Wednesday, February 23, 2005

After you..No, After you...No please, I insist After you

Bob: Did you know that some people in Europe don't like us Americans?

Bill: Yeah of course.

Bob: Do you know why?

Bill: Well sure. They don't like how cocky we are. How we police the world. Behave hypocritically in our trade policies.

Bob: Yeah those are some of the reasons. There are lots more but those are some of the ones that most people think of.

Bill: Of course.

Bob: Well another thing you might not have known is that they don't like our exchange rates policy.

Bill: Our what?

Bob: Our Exchange rate policy. It is the policy on which we base our decisions that affect the value of our currency, the dollar.

Bill: Yeah, I have heard of this. Some groups in Europe, namely exporters, have been irked with the US because our dollar has been losing ground against the Euro.

Bob: Right again Bill. When our dolllar gets weaker against the Euro, European exporters get upset because their prices look really high when compared to the prices of goods sold for dollars. So then they won't sell as much and their economy is in result kind of sluggish.

Bill: So they are mad at us for having a weak currency?

Bob: Yup. But this is the problem it isn't our fault.

Bill: Then whose fault is it?

Bob: It is theirs Bill...It is their fault.
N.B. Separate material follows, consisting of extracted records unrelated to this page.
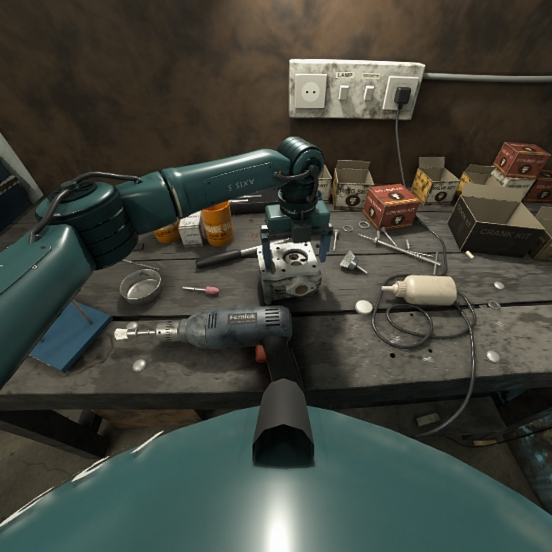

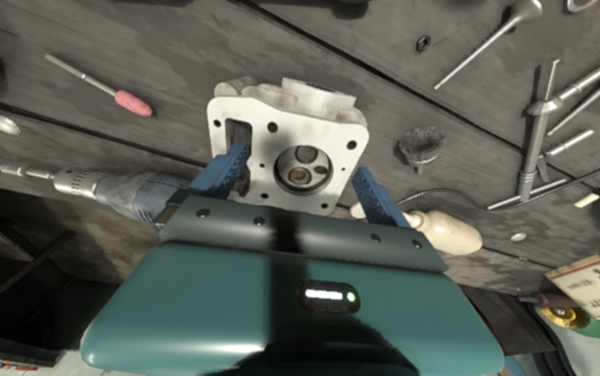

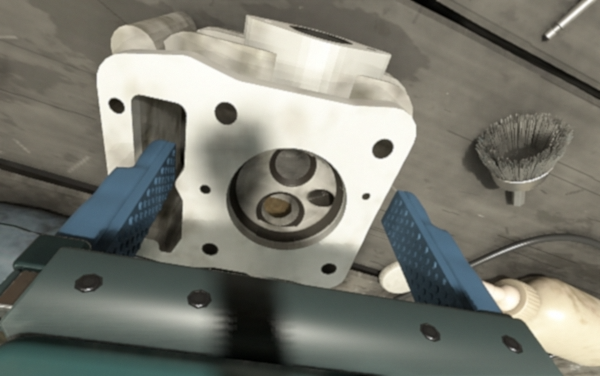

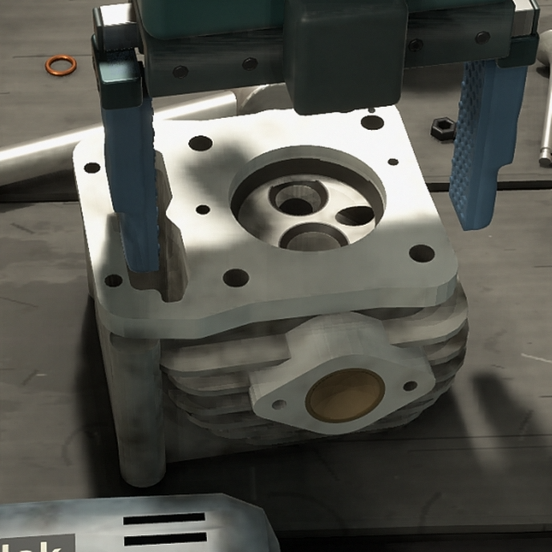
Let me explain.

See our formal policy on currency valuation and exchange rates is that we have no formal policy. We have what is called a "fully-automatic" or free floating exchange rate. It is affected by a number of things in our economy that are too numerous to list. Most of these are things over which we hold no direct control. They just happen to be performance stats on our nation economically.

Bill: So wait! I get what your saying we cannot change anything dramatically to change the value of the dollar.
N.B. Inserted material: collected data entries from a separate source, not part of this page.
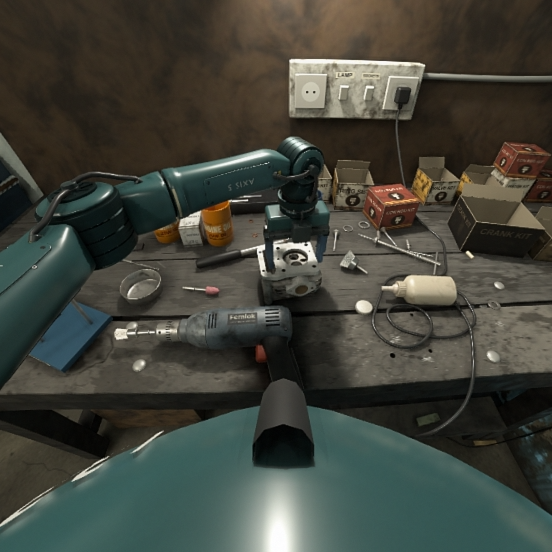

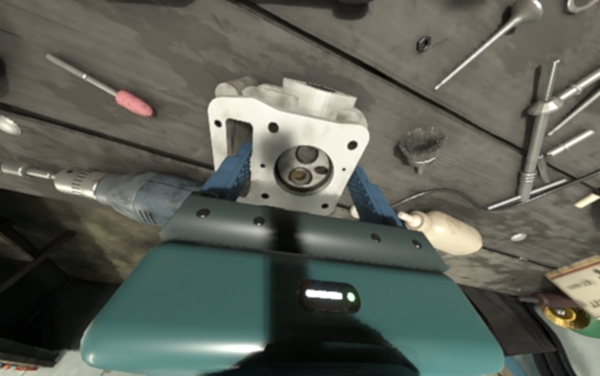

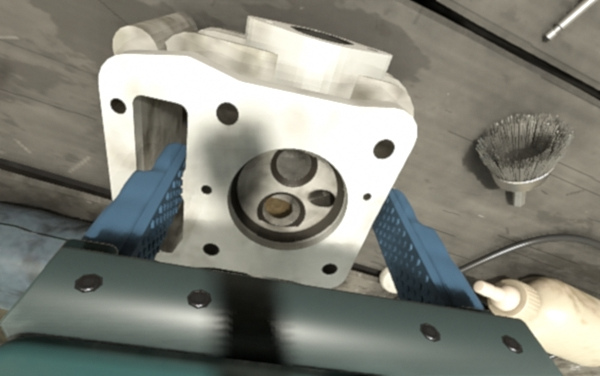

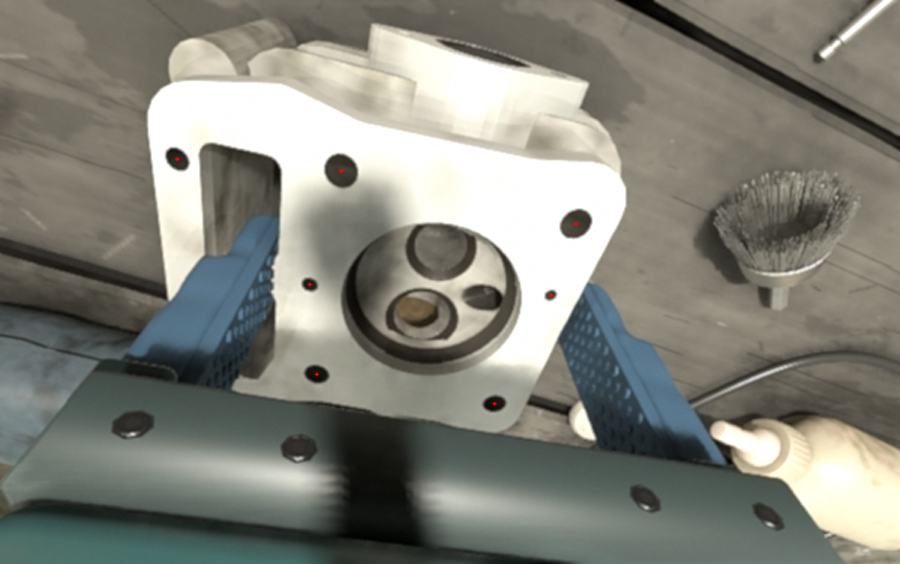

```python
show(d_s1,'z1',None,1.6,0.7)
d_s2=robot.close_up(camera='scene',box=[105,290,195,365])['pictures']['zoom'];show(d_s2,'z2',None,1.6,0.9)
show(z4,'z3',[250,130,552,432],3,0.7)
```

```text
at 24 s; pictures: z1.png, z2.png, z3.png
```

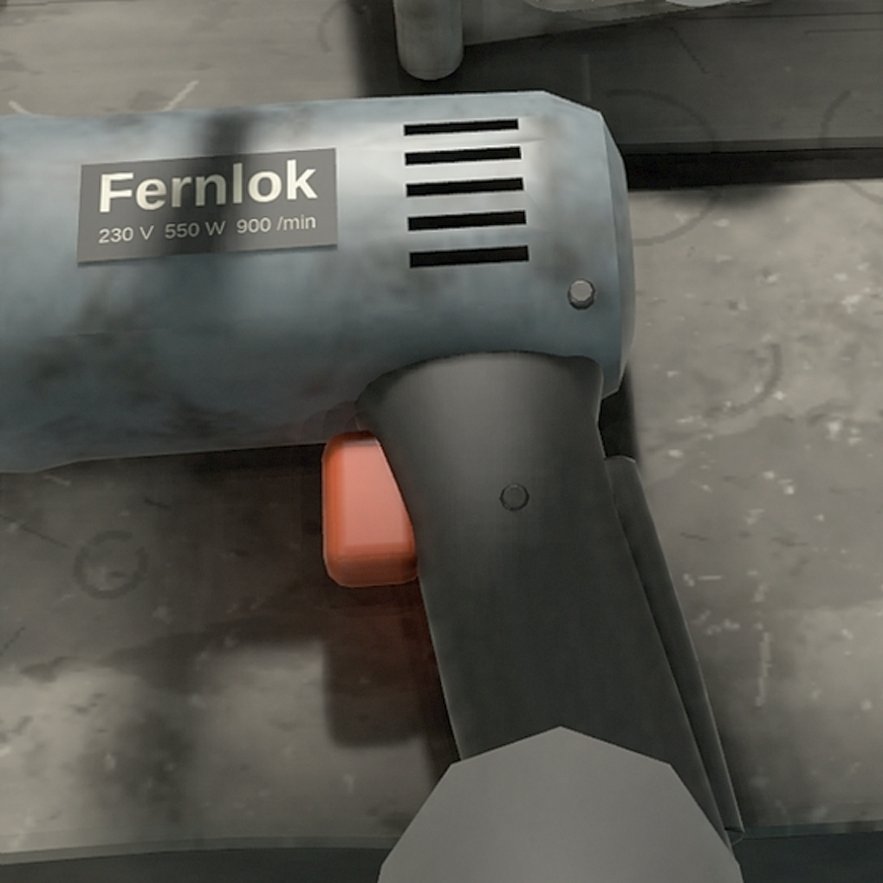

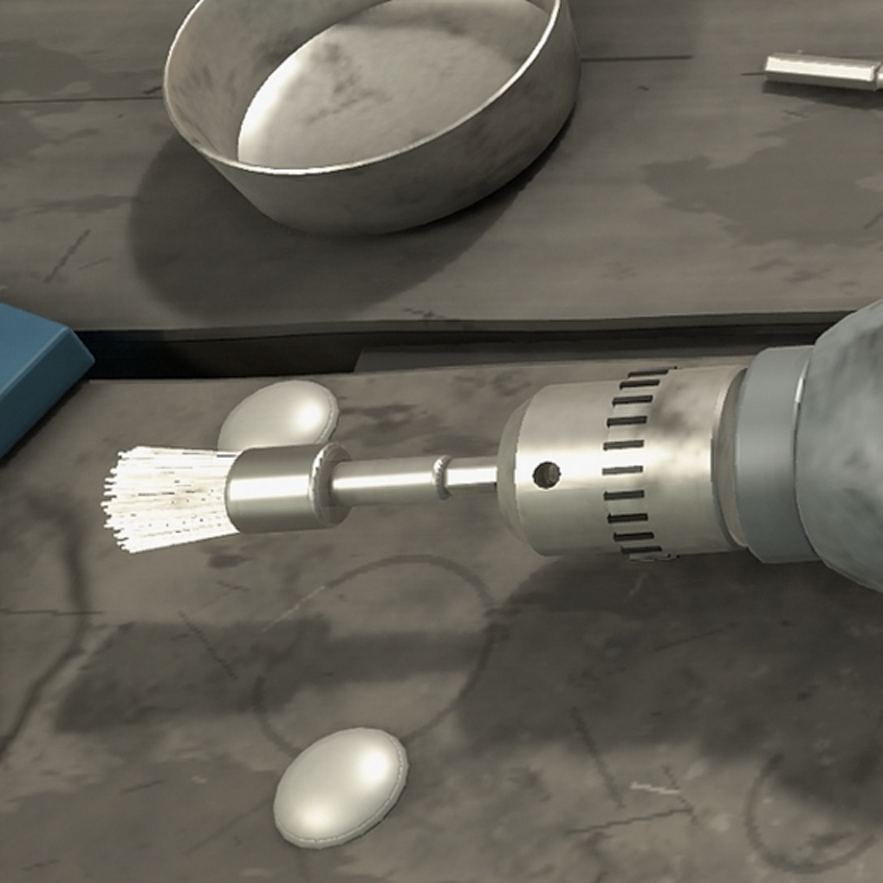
Bob: Right. Well...kind of. We can try not and run huge budget deficits but that is another story. There is a much simpler and logical solution.
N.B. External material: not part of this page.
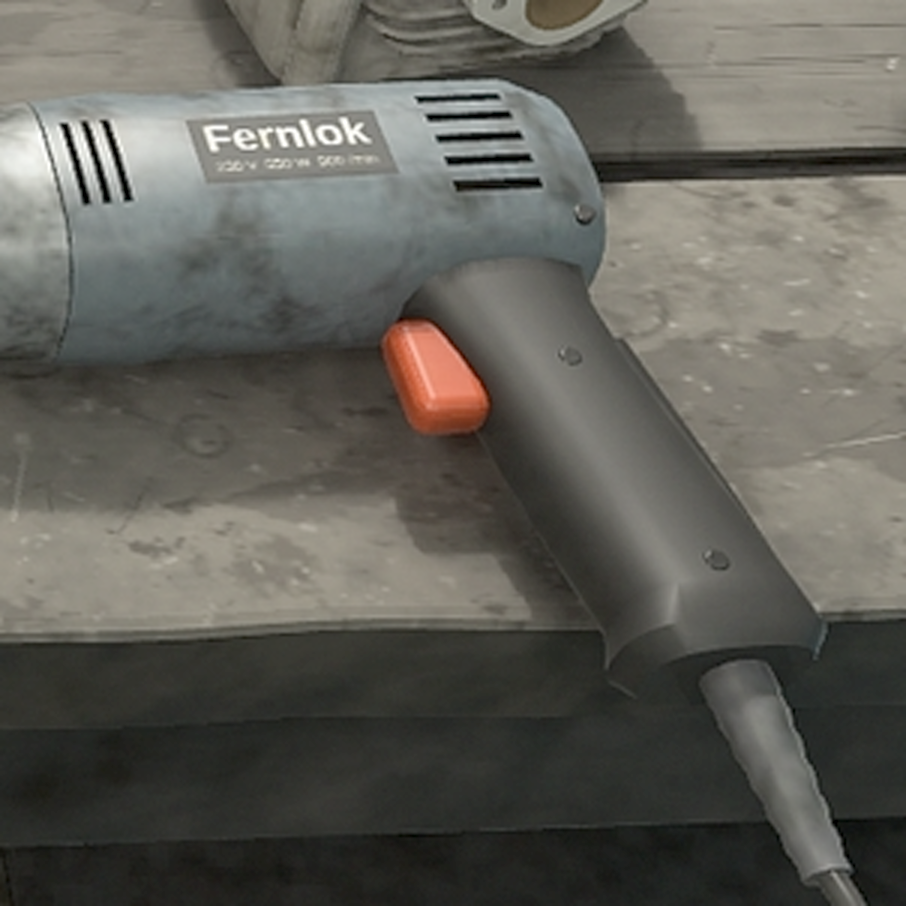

Europe can lower their interest rates. It is perfect. Some of their biggest problems are not that our dollar is too weak its that their euro is too strong. Other problems include high unemployment (10% approx while the U.S. is mildly happy with 4%) and generally sluggish economic growth. Interest rates going down would fix all of that.

Bill: Ok, so your telling me you have solved Europe's economic crisis with three words...low interest rates? Nobody thought of this before you?

Bob: Of course others have thought of it.

Bill: So why don't they do it?

Bob: Well Bill, they are scared....scared of inflation. Which is understandable considering their past but it does not give them the right to try and coerce us into changing our currency policy because they are too scared to fix theirs.

Bill: Hmm, So they could solve their own problems without ever complaining to us? Sounds good to me.

Bob: Me too Bill...me too.

:: End Convo

Just thought I would try that format out.